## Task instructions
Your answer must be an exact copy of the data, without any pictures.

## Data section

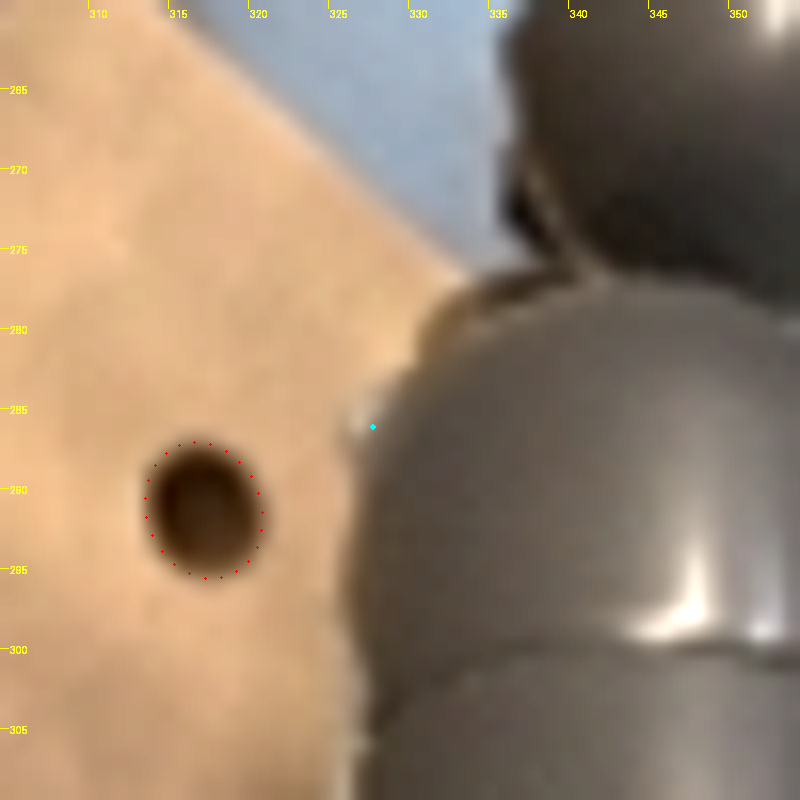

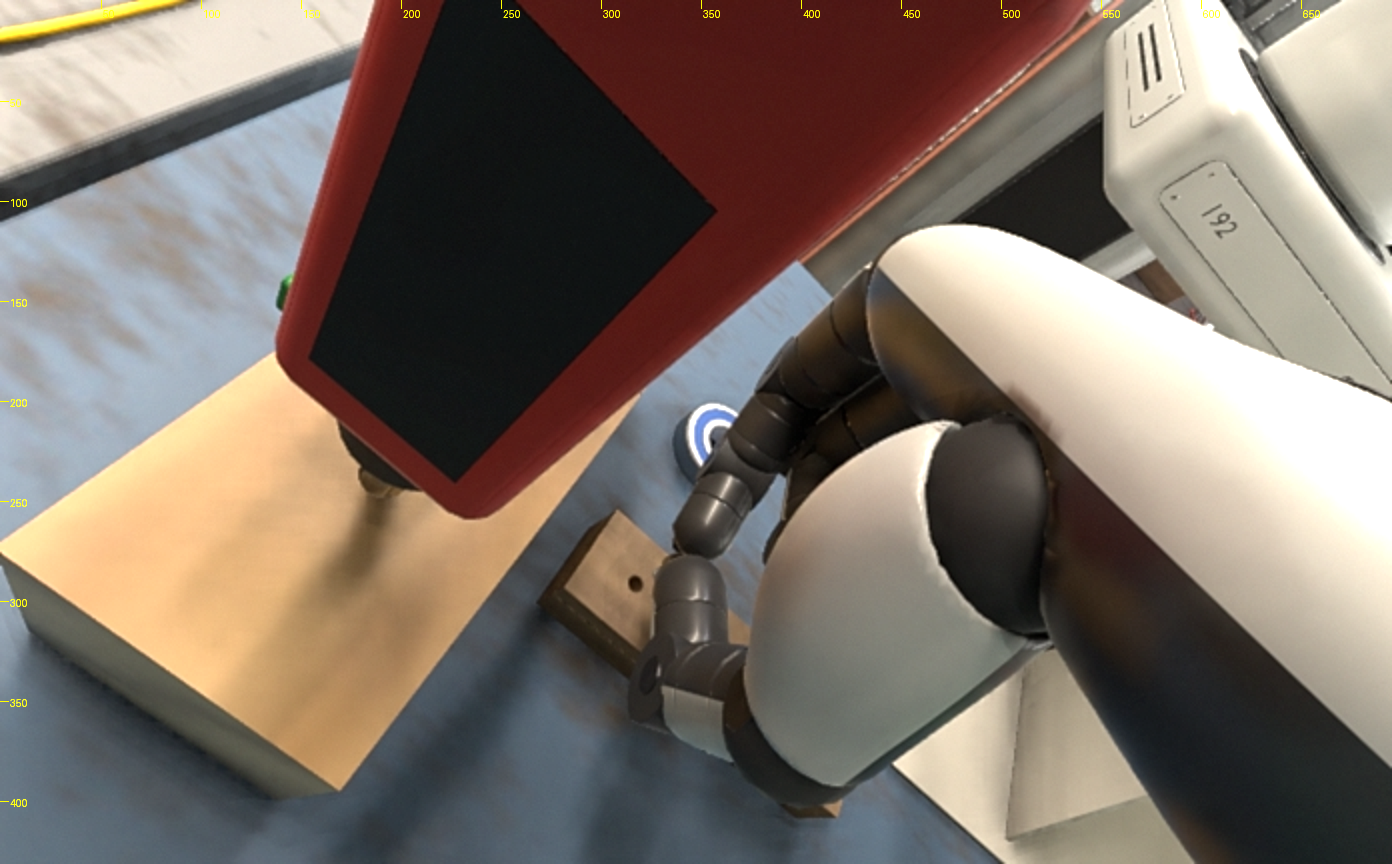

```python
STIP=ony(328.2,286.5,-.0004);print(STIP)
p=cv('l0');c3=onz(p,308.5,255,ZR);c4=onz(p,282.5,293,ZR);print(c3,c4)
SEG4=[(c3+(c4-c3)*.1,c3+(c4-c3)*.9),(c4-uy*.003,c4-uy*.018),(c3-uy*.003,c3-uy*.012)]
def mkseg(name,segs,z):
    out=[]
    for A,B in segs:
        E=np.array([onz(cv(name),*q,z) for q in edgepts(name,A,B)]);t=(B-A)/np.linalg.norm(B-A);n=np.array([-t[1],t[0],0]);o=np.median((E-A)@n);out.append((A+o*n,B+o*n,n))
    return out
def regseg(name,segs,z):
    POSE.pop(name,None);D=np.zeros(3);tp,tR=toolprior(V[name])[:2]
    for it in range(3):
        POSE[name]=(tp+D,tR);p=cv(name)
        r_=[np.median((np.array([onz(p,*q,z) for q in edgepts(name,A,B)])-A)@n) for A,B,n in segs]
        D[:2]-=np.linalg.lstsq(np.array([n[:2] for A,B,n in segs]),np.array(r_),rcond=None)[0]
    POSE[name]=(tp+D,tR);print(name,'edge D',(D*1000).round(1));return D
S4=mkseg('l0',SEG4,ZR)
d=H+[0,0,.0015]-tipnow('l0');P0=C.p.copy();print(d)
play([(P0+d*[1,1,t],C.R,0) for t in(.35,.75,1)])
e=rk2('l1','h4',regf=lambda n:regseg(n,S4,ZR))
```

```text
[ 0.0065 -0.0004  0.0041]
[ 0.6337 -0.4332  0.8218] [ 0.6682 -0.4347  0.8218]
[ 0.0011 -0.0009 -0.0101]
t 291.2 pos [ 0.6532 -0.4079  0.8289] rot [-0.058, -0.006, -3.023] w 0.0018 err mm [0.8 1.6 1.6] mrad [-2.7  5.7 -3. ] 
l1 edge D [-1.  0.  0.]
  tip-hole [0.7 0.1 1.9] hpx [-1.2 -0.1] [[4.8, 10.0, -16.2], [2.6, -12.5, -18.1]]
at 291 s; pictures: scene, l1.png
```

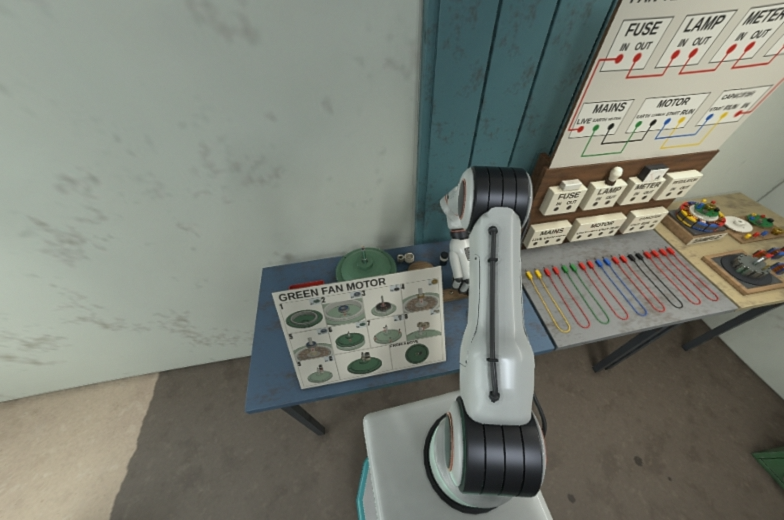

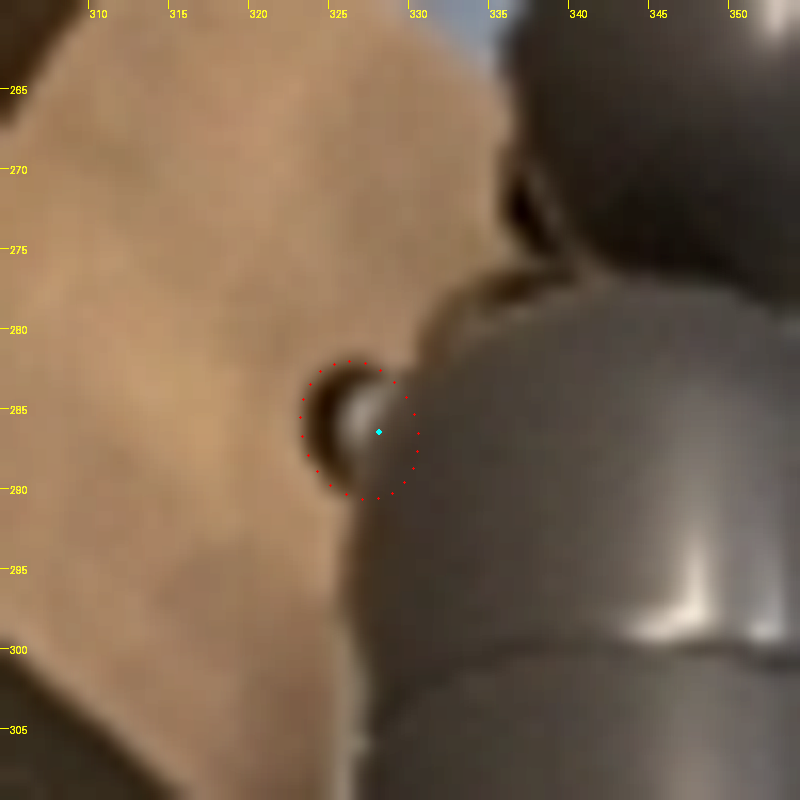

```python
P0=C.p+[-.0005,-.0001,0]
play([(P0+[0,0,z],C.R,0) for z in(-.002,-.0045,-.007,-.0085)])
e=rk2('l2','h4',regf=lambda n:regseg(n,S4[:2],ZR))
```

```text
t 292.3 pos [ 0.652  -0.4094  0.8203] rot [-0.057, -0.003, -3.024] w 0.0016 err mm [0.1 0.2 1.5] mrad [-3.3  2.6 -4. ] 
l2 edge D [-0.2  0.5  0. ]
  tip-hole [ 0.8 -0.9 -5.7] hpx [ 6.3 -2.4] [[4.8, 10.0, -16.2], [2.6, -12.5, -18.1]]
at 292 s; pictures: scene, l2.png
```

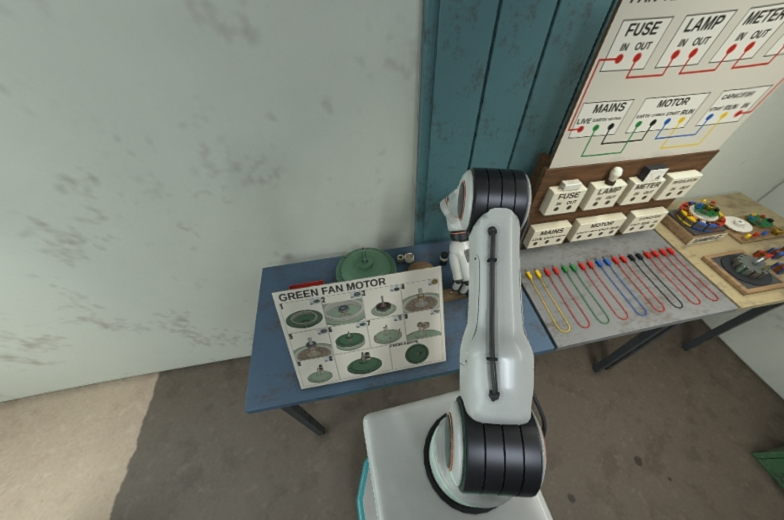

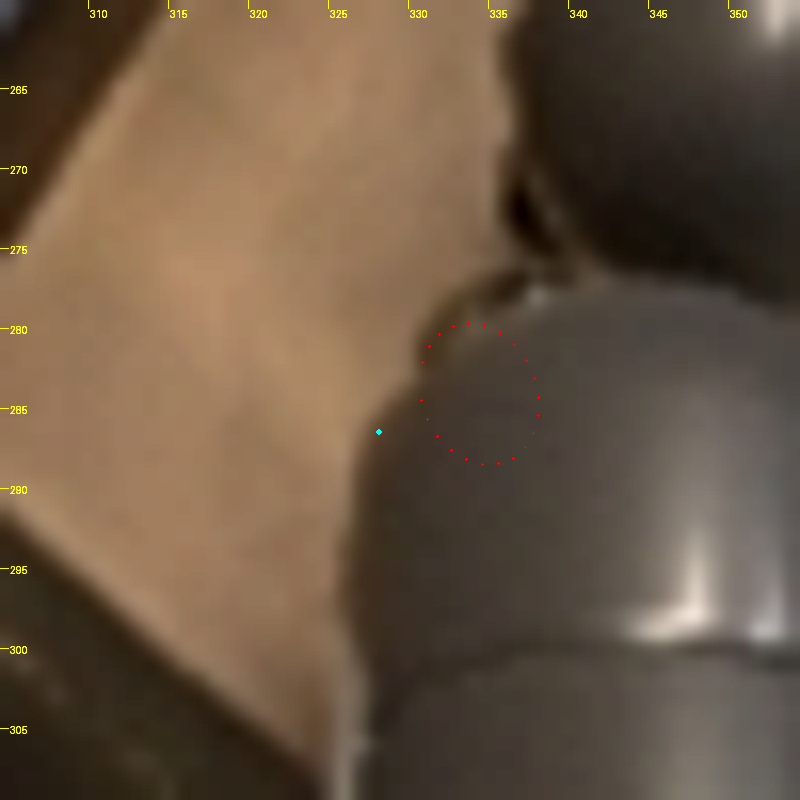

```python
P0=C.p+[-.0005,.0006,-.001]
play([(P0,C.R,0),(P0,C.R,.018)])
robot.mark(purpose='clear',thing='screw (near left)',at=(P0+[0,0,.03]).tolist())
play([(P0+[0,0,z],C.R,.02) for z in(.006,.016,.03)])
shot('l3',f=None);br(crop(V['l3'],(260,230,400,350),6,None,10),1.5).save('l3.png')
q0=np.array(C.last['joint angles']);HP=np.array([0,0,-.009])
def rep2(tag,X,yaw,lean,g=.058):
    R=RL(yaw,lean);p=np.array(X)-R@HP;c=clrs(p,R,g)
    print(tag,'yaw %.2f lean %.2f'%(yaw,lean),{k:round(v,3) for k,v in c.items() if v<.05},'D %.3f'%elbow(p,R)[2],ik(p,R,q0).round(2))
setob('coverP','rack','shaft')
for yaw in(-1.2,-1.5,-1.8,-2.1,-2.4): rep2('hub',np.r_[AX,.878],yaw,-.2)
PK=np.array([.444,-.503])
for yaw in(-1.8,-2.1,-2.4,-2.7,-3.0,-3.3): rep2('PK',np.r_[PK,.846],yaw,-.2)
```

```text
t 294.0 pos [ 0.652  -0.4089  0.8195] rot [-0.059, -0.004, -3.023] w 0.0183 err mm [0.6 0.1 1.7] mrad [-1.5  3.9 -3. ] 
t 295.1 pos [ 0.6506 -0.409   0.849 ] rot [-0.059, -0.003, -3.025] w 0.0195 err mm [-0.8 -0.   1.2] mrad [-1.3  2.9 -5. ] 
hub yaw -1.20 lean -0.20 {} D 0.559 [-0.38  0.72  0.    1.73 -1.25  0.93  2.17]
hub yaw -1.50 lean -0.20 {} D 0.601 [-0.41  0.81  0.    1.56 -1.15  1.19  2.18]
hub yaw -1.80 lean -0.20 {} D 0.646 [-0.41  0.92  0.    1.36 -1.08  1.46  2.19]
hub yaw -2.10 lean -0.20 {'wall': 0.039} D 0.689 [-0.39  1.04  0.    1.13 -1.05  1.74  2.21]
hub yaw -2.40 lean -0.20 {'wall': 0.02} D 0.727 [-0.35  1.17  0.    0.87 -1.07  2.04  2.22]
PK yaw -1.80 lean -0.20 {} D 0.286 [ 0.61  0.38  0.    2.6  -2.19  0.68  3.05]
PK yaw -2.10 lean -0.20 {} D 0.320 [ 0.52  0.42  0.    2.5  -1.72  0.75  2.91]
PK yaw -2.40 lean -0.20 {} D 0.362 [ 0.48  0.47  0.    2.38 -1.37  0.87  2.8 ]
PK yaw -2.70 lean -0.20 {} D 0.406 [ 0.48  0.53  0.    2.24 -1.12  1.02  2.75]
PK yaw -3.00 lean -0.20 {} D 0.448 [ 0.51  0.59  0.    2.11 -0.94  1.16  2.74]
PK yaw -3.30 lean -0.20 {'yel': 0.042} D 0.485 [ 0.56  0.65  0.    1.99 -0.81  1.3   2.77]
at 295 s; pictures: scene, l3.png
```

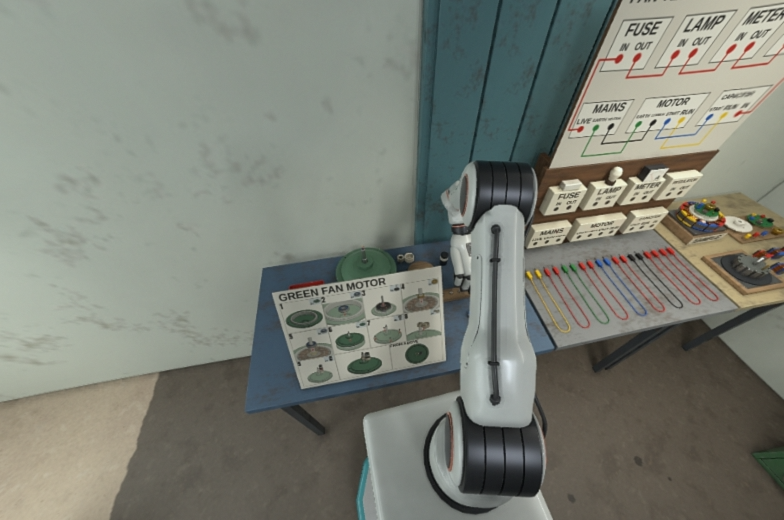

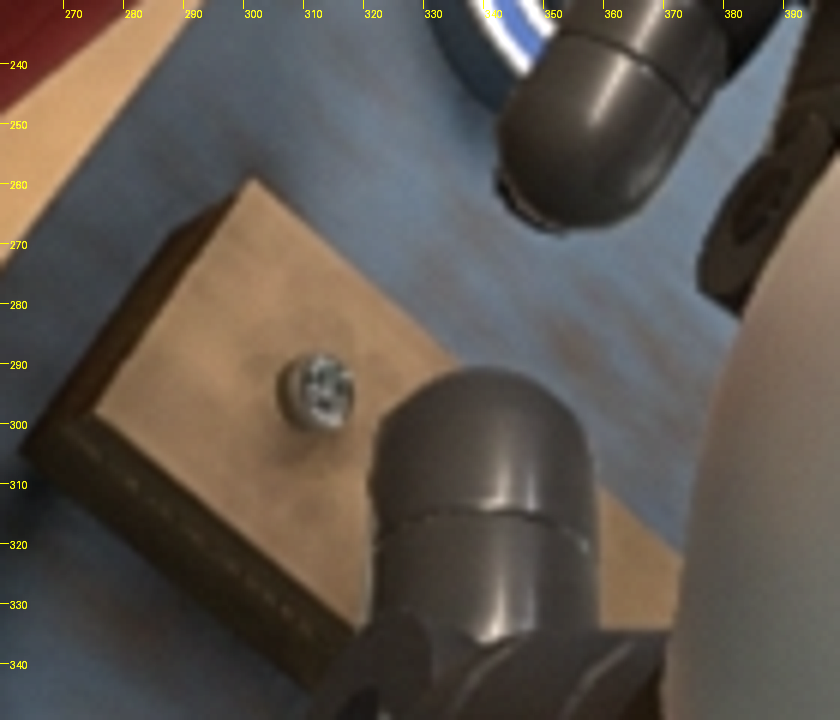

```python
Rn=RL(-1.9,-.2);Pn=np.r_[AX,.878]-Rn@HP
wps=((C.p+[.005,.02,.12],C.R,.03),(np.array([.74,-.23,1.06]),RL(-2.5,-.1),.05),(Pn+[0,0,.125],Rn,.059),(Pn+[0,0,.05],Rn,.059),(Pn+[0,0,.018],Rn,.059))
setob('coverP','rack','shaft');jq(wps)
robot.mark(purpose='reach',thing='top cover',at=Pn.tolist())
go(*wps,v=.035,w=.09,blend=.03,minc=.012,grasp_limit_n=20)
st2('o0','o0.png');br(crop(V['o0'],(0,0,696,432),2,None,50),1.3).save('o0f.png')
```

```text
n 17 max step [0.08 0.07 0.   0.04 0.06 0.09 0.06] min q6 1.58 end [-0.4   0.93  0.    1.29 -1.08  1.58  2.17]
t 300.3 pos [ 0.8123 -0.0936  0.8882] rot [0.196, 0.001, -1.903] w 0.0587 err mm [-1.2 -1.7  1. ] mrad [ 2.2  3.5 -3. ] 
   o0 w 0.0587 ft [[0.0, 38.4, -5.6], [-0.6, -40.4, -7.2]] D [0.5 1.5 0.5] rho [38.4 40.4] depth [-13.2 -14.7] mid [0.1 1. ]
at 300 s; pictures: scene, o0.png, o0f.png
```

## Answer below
```python
STIP=ony(328.2,286.5,-.0004);print(STIP)
p=cv('l0');c3=onz(p,308.5,255,ZR);c4=onz(p,282.5,293,ZR);print(c3,c4)
SEG4=[(c3+(c4-c3)*.1,c3+(c4-c3)*.9),(c4-uy*.003,c4-uy*.018),(c3-uy*.003,c3-uy*.012)]
def mkseg(name,segs,z):
    out=[]
    for A,B in segs:
        E=np.array([onz(cv(name),*q,z) for q in edgepts(name,A,B)]);t=(B-A)/np.linalg.norm(B-A);n=np.array([-t[1],t[0],0]);o=np.median((E-A)@n);out.append((A+o*n,B+o*n,n))
    return out
def regseg(name,segs,z):
    POSE.pop(name,None);D=np.zeros(3);tp,tR=toolprior(V[name])[:2]
    for it in range(3):
        POSE[name]=(tp+D,tR);p=cv(name)
        r_=[np.median((np.array([onz(p,*q,z) for q in edgepts(name,A,B)])-A)@n) for A,B,n in segs]
        D[:2]-=np.linalg.lstsq(np.array([n[:2] for A,B,n in segs]),np.array(r_),rcond=None)[0]
    POSE[name]=(tp+D,tR);print(name,'edge D',(D*1000).round(1));return D
S4=mkseg('l0',SEG4,ZR)
d=H+[0,0,.0015]-tipnow('l0');P0=C.p.copy();print(d)
play([(P0+d*[1,1,t],C.R,0) for t in(.35,.75,1)])
e=rk2('l1','h4',regf=lambda n:regseg(n,S4,ZR))
```

```text
[ 0.0065 -0.0004  0.0041]
[ 0.6337 -0.4332  0.8218] [ 0.6682 -0.4347  0.8218]
[ 0.0011 -0.0009 -0.0101]
t 291.2 pos [ 0.6532 -0.4079  0.8289] rot [-0.058, -0.006, -3.023] w 0.0018 err mm [0.8 1.6 1.6] mrad [-2.7  5.7 -3. ] 
l1 edge D [-1.  0.  0.]
  tip-hole [0.7 0.1 1.9] hpx [-1.2 -0.1] [[4.8, 10.0, -16.2], [2.6, -12.5, -18.1]]
at 291 s; pictures: scene, l1.png
```



```python
P0=C.p+[-.0005,-.0001,0]
play([(P0+[0,0,z],C.R,0) for z in(-.002,-.0045,-.007,-.0085)])
e=rk2('l2','h4',regf=lambda n:regseg(n,S4[:2],ZR))
```

```text
t 292.3 pos [ 0.652  -0.4094  0.8203] rot [-0.057, -0.003, -3.024] w 0.0016 err mm [0.1 0.2 1.5] mrad [-3.3  2.6 -4. ] 
l2 edge D [-0.2  0.5  0. ]
  tip-hole [ 0.8 -0.9 -5.7] hpx [ 6.3 -2.4] [[4.8, 10.0, -16.2], [2.6, -12.5, -18.1]]
at 292 s; pictures: scene, l2.png
```



```python
P0=C.p+[-.0005,.0006,-.001]
play([(P0,C.R,0),(P0,C.R,.018)])
robot.mark(purpose='clear',thing='screw (near left)',at=(P0+[0,0,.03]).tolist())
play([(P0+[0,0,z],C.R,.02) for z in(.006,.016,.03)])
shot('l3',f=None);br(crop(V['l3'],(260,230,400,350),6,None,10),1.5).save('l3.png')
q0=np.array(C.last['joint angles']);HP=np.array([0,0,-.009])
def rep2(tag,X,yaw,lean,g=.058):
    R=RL(yaw,lean);p=np.array(X)-R@HP;c=clrs(p,R,g)
    print(tag,'yaw %.2f lean %.2f'%(yaw,lean),{k:round(v,3) for k,v in c.items() if v<.05},'D %.3f'%elbow(p,R)[2],ik(p,R,q0).round(2))
setob('coverP','rack','shaft')
for yaw in(-1.2,-1.5,-1.8,-2.1,-2.4): rep2('hub',np.r_[AX,.878],yaw,-.2)
PK=np.array([.444,-.503])
for yaw in(-1.8,-2.1,-2.4,-2.7,-3.0,-3.3): rep2('PK',np.r_[PK,.846],yaw,-.2)
```

```text
t 294.0 pos [ 0.652  -0.4089  0.8195] rot [-0.059, -0.004, -3.023] w 0.0183 err mm [0.6 0.1 1.7] mrad [-1.5  3.9 -3. ] 
t 295.1 pos [ 0.6506 -0.409   0.849 ] rot [-0.059, -0.003, -3.025] w 0.0195 err mm [-0.8 -0.   1.2] mrad [-1.3  2.9 -5. ] 
hub yaw -1.20 lean -0.20 {} D 0.559 [-0.38  0.72  0.    1.73 -1.25  0.93  2.17]
hub yaw -1.50 lean -0.20 {} D 0.601 [-0.41  0.81  0.    1.56 -1.15  1.19  2.18]
hub yaw -1.80 lean -0.20 {} D 0.646 [-0.41  0.92  0.    1.36 -1.08  1.46  2.19]
hub yaw -2.10 lean -0.20 {'wall': 0.039} D 0.689 [-0.39  1.04  0.    1.13 -1.05  1.74  2.21]
hub yaw -2.40 lean -0.20 {'wall': 0.02} D 0.727 [-0.35  1.17  0.    0.87 -1.07  2.04  2.22]
PK yaw -1.80 lean -0.20 {} D 0.286 [ 0.61  0.38  0.    2.6  -2.19  0.68  3.05]
PK yaw -2.10 lean -0.20 {} D 0.320 [ 0.52  0.42  0.    2.5  -1.72  0.75  2.91]
PK yaw -2.40 lean -0.20 {} D 0.362 [ 0.48  0.47  0.    2.38 -1.37  0.87  2.8 ]
PK yaw -2.70 lean -0.20 {} D 0.406 [ 0.48  0.53  0.    2.24 -1.12  1.02  2.75]
PK yaw -3.00 lean -0.20 {} D 0.448 [ 0.51  0.59  0.    2.11 -0.94  1.16  2.74]
PK yaw -3.30 lean -0.20 {'yel': 0.042} D 0.485 [ 0.56  0.65  0.    1.99 -0.81  1.3   2.77]
at 295 s; pictures: scene, l3.png
```



```python
Rn=RL(-1.9,-.2);Pn=np.r_[AX,.878]-Rn@HP
wps=((C.p+[.005,.02,.12],C.R,.03),(np.array([.74,-.23,1.06]),RL(-2.5,-.1),.05),(Pn+[0,0,.125],Rn,.059),(Pn+[0,0,.05],Rn,.059),(Pn+[0,0,.018],Rn,.059))
setob('coverP','rack','shaft');jq(wps)
robot.mark(purpose='reach',thing='top cover',at=Pn.tolist())
go(*wps,v=.035,w=.09,blend=.03,minc=.012,grasp_limit_n=20)
st2('o0','o0.png');br(crop(V['o0'],(0,0,696,432),2,None,50),1.3).save('o0f.png')
```

```text
n 17 max step [0.08 0.07 0.   0.04 0.06 0.09 0.06] min q6 1.58 end [-0.4   0.93  0.    1.29 -1.08  1.58  2.17]
t 300.3 pos [ 0.8123 -0.0936  0.8882] rot [0.196, 0.001, -1.903] w 0.0587 err mm [-1.2 -1.7  1. ] mrad [ 2.2  3.5 -3. ] 
   o0 w 0.0587 ft [[0.0, 38.4, -5.6], [-0.6, -40.4, -7.2]] D [0.5 1.5 0.5] rho [38.4 40.4] depth [-13.2 -14.7] mid [0.1 1. ]
at 300 s; pictures: scene, o0.png, o0f.png
```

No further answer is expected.